Department of Physiology & Pharmacology, Oregon Health & Science University, Portland, Oregon, USA.
Synapse. 2010 Jun;64(6):445-8. doi: 10.1002/syn.20749.
A single injection of cocaine increases extracellular glutamate in the rat dorsolateral striatum 1 day after the acute cocaine was administered (McKee and Meshul, 2005). However, the nuclei that facilitate this increase in striatal glutamate remain unknown. We hypothesized that the cocaine-induced increase in striatal glutamate was produced by activation of the ventromedial (VM) nucleus of the thalamus via the thalamo-corticostriatal or thalamostriatal pathways. First, rats received an electrolytic lesion of the VM. One day after a single cocaine or vehicle injection, extracellular glutamate was measured in the dorsolateral striatum using in vivo microdialysis. The motor thalamus lesion blocked the cocaine-induced increase in striatal glutamate and reduced extracellular glutamate to the level of the vehicle-treated group. This study shows a critical role for the VM nucleus of the thalamus in mediating the effects of cocaine on extracellular glutamate levels in the rat dorsolateral striatum.

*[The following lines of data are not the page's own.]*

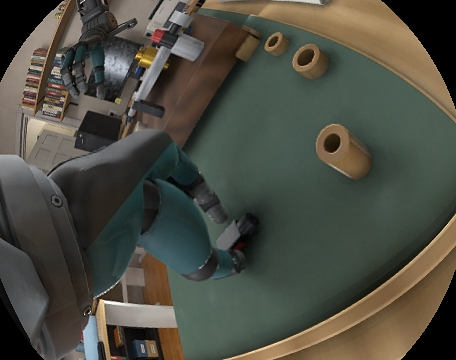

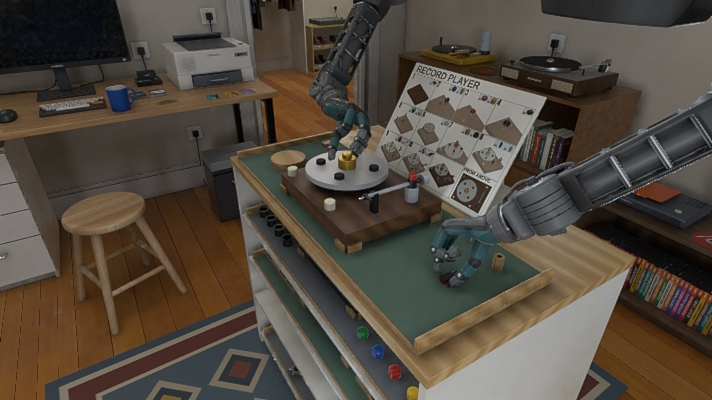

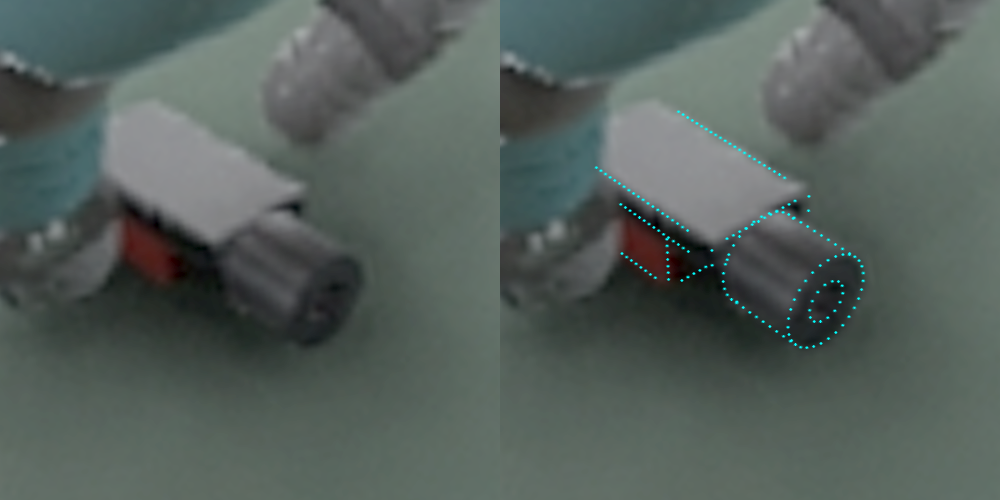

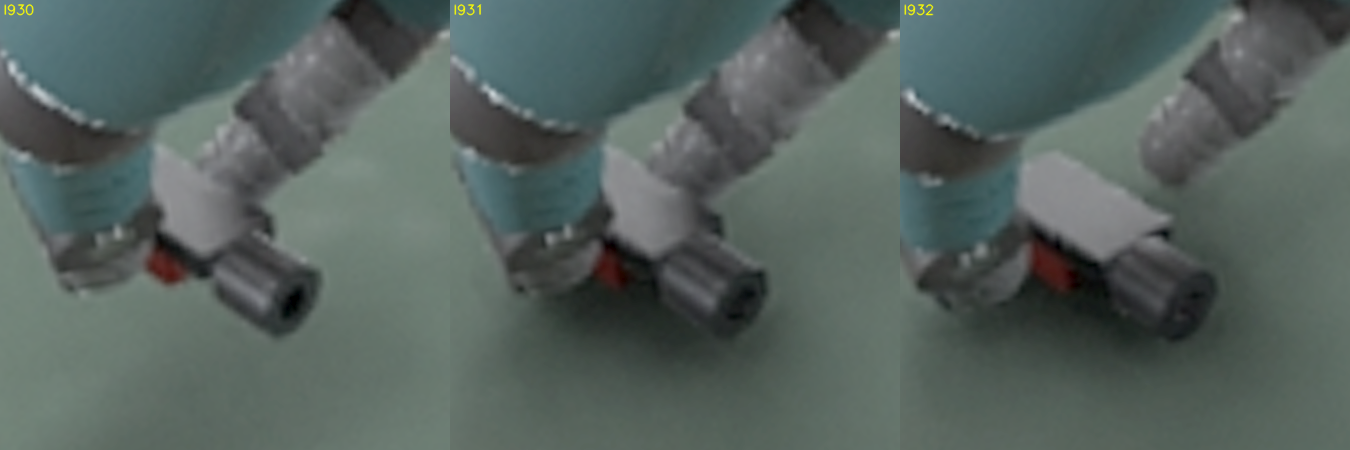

单次注射可卡因可在急性可卡因给药后 1 天增加大鼠背外侧纹状体中的细胞外谷氨酸(McKee 和 Meshul,2005)。然而,促进纹状体谷氨酸增加的核仍不清楚。我们假设,通过丘脑皮质纹状体或丘脑纹状体通路,可卡因诱导的纹状体谷氨酸增加是由腹内侧(VM)核的激活产生的。首先,大鼠接受 VM 的电解损伤。单次可卡因或载体注射后 1 天,使用活体微透析测量背外侧纹状体中的细胞外谷氨酸。运动丘脑损伤阻断了可卡因引起的纹状体谷氨酸增加,并将细胞外谷氨酸降低至载体处理组的水平。这项研究表明,丘脑的 VM 核在介导可卡因对大鼠背外侧纹状体细胞外谷氨酸水平的影响方面起着关键作用。